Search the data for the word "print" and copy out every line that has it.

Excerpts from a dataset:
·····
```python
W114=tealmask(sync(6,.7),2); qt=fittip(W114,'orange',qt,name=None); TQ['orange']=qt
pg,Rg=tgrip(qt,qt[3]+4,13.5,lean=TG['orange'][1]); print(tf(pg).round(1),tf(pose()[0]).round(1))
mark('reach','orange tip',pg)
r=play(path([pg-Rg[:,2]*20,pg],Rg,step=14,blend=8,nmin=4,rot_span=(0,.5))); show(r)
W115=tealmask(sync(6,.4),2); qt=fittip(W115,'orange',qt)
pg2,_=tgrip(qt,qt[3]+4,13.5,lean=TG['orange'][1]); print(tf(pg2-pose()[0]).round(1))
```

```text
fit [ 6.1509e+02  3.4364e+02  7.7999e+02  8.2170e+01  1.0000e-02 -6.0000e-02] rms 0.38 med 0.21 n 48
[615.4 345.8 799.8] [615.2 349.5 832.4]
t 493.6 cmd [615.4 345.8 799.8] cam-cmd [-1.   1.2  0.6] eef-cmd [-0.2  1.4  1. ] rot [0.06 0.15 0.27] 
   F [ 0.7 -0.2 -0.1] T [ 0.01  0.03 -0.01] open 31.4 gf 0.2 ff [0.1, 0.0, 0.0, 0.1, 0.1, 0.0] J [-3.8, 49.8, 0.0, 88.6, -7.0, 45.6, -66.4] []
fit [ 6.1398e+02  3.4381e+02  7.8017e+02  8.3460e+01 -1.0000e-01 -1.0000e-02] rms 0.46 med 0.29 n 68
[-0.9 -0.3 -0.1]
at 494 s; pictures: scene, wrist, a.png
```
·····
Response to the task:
pg,Rg=tgrip(qt,qt[3]+4,13.5,lean=TG['orange'][1]); print(tf(pg).round(1),tf(pose()[0]).round(1))
pg2,_=tgrip(qt,qt[3]+4,13.5,lean=TG['orange'][1]); print(tf(pg2-pose()[0]).round(1))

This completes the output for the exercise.